Hyperthermia is no joke. Humans need to have access to enough liquids in order to allow the cooling effects of sweating to work. If the body becomes overheated, many systems in the body can crash.
Solar panels have a lot in common with humans in this regard; they don’t work very well when overheated – not surprising when they are positioned to face the sun for most of the day.
Researchers Have Found Out How to Make Solar Panels Sweat
A jubilant Liangbing Hu, from College Park in Maryland University, has made progress developing a state of the art atmospheric water collector. He calls it a highly simple and effective way to instantly boost efficiency by retrofitting existing solar panels with the device.
Materials Scientist, Jun Zhou, from the Science & Technology focused University of Huazhong, says that in this technological field, engineers and scientists have struggled to find a way to boost solar panel power conversion efficiency by 0.1% – an amount that would lead to a significant 1% economic gain.
More Than 25 Degrees Temperature Drops Solar Panel Efficiency
With worldwide solar power capacity at more than 600 gigawatts, global energy provided by the sun currently sits at around 3%. Materials scientists aim to increase that amount x 5 over the next ten years. Most solar panels convert sunlight to electricity using silicon.
Typical solar panel silicon cells can convert approximately 20% of the sun’s rays into current when it hits them. The rest (80%) is turned into heat. This is where the problems arise, because this residual warmth can overheat solar panels by as much as 40°C/104°F.
For every 1 degree over 25°C/77°F, solar panel efficiency drops. This is why solar panels need to be retrofitted with a device that allows them to release this heat.
Cooling Solar Panels: The Research
For many years, researchers have been able to show that by cooling solar panels with water, efficiency and output is significantly improved. Water-cooling systems are even sold by some solar panel installation companies. However, these setups require plentiful supplies of readily available water, in addition to pumps, pipes and storage tanks. This is not the ideal solution to use in dry climates or even developing countries with poor infrastructure.
Welcome to the Atmospheric Water Collector
Materials scientists, like Jun and Liangbing, have been active in designing substances that are able to extract water vapour out of the air, condense it, and turn it into drinking water. The best material for this action so far is a gel that allows for the absorption of precipitation (water vapour) at night. This is the best time for this to happen as it’s when the surrounding air is at its coolest and humidity levels are high.

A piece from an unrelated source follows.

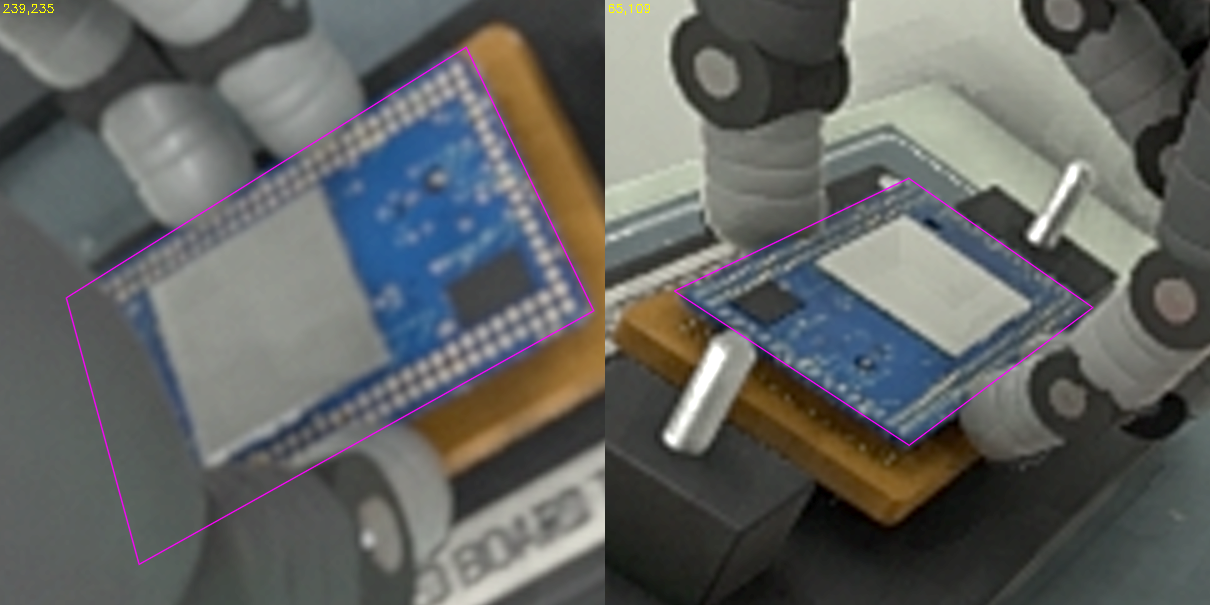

collecting water to cool down solar panels
This gel is a blend of carbon nanotubes suspended in polymers. Water-magnetizing calcium chloride salts inside the nanotubules cause the vapour to form condensation which then turns into droplets of water. The gel holds the water until released.
When it starts getting hotter during the day, that’s when the gel releases the water. The gel is covered by a transparent plastic in which the water droplets are trapped. Having nowhere else to run to, the condensation stays liquid and flows into an attached storage container.
It is this technology that is being transformed into a coolant material for solar panels. Materials scientists have completed successful research using a 1cm thick sheet of the polymer gel underneath a standard silicon panel.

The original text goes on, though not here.